Por ahí pasan a diario familias enteras. Niños
rabiosos, niños nerviosos, niños melancólicos, niños
solitarios, adolescentes en plena pubertad,
mujercitas con cuerpo de niña, niñas con cuerpo de
mujer, padres en bambas o trajeados, y madres
superadas por la energía de un hijo incontrolable.
Niños todos, aquellos, que suelen soñar con
monstruos. Y el cazafantasmas esta vez no va de
uniforme, ni siquiera lleva bata, ni tiene un diván.

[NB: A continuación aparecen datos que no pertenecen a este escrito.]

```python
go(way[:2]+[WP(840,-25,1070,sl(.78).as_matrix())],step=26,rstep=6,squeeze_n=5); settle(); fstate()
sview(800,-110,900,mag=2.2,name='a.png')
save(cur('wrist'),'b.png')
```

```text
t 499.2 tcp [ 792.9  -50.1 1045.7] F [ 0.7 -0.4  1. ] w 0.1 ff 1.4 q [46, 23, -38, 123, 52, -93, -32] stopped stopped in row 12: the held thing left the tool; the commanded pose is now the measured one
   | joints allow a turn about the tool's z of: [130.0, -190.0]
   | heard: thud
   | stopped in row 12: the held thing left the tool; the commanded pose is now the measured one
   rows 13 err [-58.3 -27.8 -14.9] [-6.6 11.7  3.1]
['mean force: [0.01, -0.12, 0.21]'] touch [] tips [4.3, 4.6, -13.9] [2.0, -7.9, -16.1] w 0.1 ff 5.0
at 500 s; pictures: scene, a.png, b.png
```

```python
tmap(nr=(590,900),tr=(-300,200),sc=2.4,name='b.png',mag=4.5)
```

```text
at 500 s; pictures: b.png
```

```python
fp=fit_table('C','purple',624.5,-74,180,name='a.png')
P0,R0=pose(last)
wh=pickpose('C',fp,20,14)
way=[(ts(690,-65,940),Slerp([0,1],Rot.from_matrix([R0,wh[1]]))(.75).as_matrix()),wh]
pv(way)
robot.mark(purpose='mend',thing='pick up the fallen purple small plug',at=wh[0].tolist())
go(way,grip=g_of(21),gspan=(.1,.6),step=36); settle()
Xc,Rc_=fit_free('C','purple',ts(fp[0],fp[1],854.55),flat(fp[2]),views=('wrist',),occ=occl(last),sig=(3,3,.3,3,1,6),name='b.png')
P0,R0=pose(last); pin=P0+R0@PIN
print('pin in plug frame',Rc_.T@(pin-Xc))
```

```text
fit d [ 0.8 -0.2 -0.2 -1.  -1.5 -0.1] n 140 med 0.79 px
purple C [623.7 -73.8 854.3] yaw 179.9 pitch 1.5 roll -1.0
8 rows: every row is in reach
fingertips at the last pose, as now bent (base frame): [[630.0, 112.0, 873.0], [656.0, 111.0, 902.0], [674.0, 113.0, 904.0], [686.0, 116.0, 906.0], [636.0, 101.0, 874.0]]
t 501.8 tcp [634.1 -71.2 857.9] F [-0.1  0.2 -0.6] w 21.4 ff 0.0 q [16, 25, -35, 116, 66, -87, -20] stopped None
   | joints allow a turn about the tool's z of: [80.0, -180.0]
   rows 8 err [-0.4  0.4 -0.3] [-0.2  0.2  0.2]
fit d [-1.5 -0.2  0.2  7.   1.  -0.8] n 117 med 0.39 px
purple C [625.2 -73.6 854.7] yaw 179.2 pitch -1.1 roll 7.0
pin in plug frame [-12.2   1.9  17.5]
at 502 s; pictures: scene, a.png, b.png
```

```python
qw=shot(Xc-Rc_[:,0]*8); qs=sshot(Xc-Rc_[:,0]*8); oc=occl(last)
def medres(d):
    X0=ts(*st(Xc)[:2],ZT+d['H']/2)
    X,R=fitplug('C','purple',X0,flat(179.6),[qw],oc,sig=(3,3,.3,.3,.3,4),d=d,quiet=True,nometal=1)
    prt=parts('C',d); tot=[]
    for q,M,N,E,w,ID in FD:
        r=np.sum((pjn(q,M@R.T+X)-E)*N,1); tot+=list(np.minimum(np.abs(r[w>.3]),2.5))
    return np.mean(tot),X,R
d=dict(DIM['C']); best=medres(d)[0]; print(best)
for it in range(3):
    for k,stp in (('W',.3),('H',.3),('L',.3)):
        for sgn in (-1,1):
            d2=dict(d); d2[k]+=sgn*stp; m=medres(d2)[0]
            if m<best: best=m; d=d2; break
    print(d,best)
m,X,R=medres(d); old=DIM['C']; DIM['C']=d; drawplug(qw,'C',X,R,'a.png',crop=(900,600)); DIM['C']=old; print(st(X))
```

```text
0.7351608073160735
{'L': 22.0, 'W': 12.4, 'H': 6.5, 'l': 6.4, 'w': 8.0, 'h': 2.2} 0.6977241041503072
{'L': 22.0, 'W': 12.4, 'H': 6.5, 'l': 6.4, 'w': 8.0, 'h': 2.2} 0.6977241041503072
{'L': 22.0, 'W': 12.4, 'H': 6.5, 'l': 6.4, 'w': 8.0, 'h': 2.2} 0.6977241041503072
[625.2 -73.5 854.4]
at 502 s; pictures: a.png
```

Diría más, parece una persona normal, de esas que te
enseñan de pronto una foto de sus hijos o de un
nieto que llevan en la cartera cuando gana
confianza. La calle huele a café con leche y
ensaimada mientras los niños se enfrentan a sus
fantasmas.
Los psicólogos han
tenido siempre su capilla de fieles y su batallón de
detractores. De una época a esta parte, resulta que
los nuevos confesores no llevan sotana, sino que
tienen un título universitario colgado en la pared y
un apretado horario de visitas. Es así porque ahora
se tolera mal la angustia. Es tan habitual verse
desbordado por las circunstancias, agotar los
recursos y las respuestas, que el psicólogo pasa a
ser ese desconocido al que el ser humano, en su
fragilidad, se desnuda y le cuenta los secretos de
la alcoba y del alma. Ofrecen palabras. Sobre todo
palabras. Una terapia que no necesita ajustes
neuroquímicos.
Nos habíamos
acostumbrado a ver a psicólogos y psicoanalistas en
la vida de los adultos. Y ahora ocurre que también
han entrado en la vida de los niños. Sabemos que
todas las familias felices se parecen y que las que
no lo son tanto, lo son cada una a su modo. Pero hay
algo en lo que unas y otras coinciden: la protección
a los hijos. El problema es que hemos infantilizado
demasiado la infancia haciendo creer a los niños que
la vida es un parque recreativo con ticket ilimitado
para todas las atracciones. Hemos hecho niños
vulnerables a los peligros, en el fondo a nuestros
miedos. Así que cada dificultad es un nuevo
batacazo. De esa sobreprotección llegaron estos
lodos. Desarmados moralmente, a los padres no les
queda otra que pedir auxilio.
Ni siquiera Woody
Allen debió de creer en aquello que decía en sus
películas: que los felices son idiotas. Según todos
los estudios, es durante la infancia cuando el
individuo llena sus depósitos de felicidad para el
futuro. Los niños de la consulta del psicólogo no
serán complemente felices hasta que logren librarse
de sus monstruos. Hunden su mirada en el suelo de la
sala de espera mientras aguardan que salga a
buscarlos su cazafantasmas particular. Uno corre con
un avión de Lego en la mano y simulando el ruido de
un motor. Lleva meses de terapia. Run, run, run.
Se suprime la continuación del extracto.